Happy December!! My favorite month of the year. I think I say that for almost every month though. Here’s a special treat for your sweet tooth, perfect for a snowy Monday… Banana Bread Muffins!
If there’s one fruit that everyone likes, it must be banana. Who doesn’t love bananas? Better yet, who doesn’t love banana bread? So if you’ve got three brown bananas sitting in your kitchen with nowhere to go but the trash, banana bread is the go-to solution. But what do you do when you don’t have a bread pan? You make Banana Bread MUFFINS in a muffin pan! The recipe is pretty uniform across all sources. A ton of sugar, flour and a couple other baking staples. But what really makes the muffins are the rotten bananas. The browner the bananas, the less sugar you have to use!
Banana Bread Muffins
Servings: 12 muffins
Time: ~ 1.5 hours
- 3 very ripened bananas (if possible)
- 1 cup sugar (or 3/4 cup if brown bananas)
- 1 1/2 cups flour
- 1 egg
- 1 tsp. vanilla
- 1 tsp. baking soda
- pinch of salt
- 1/3 cup butter, melted
- 1 Tbsp. butter to grease the pan
- Optional: chocolate chips or walnuts
- Preheat the oven to a low heat, 350.
- Mash the bananas in a large bowl. Stir in the melted butter.
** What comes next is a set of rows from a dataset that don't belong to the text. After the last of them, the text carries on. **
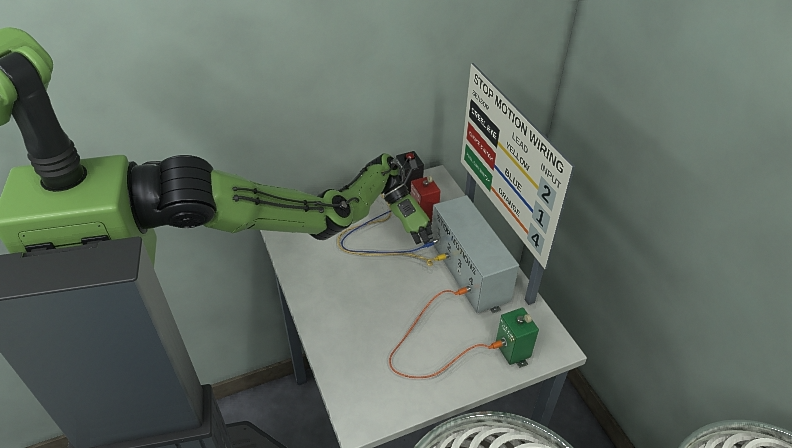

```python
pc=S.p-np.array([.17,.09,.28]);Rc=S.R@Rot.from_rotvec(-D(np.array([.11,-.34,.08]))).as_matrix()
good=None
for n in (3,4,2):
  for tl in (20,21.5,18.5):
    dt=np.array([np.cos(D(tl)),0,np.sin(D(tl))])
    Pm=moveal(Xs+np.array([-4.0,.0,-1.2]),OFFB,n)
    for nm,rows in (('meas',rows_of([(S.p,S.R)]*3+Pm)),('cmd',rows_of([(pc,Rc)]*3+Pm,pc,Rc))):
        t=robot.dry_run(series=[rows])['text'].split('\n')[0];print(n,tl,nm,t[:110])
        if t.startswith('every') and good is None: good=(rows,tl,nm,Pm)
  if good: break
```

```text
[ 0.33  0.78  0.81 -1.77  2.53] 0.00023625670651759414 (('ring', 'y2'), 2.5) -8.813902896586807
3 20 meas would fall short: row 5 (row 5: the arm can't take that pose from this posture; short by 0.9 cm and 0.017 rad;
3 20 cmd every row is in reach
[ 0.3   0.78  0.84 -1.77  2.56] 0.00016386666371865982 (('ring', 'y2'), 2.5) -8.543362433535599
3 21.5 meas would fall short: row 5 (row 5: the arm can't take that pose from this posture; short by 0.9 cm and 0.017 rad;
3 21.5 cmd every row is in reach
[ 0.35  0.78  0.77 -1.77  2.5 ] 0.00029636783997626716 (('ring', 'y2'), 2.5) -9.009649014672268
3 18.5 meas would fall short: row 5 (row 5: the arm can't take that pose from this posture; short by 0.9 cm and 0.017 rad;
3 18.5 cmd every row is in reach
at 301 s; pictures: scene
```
- Add baking soda and salt. Stir.
- Stir in the egg and the sugar. (Yes, it looks like a lot of sugar. Yes, it is a lot of sugar.)
- Add the vanilla and stir.
- Add the flour and whatever additions you’d like. Stir. Make sure the batter is smooth, but chunks of banana are okay! If the batter seems too thick, add a little bit of oil.
- Bake for an hour-ish until the muffins are brown, and a knife comes out clean when you stick it.
And enjoy! These muffins are great at any time of day and pair well with a coffee.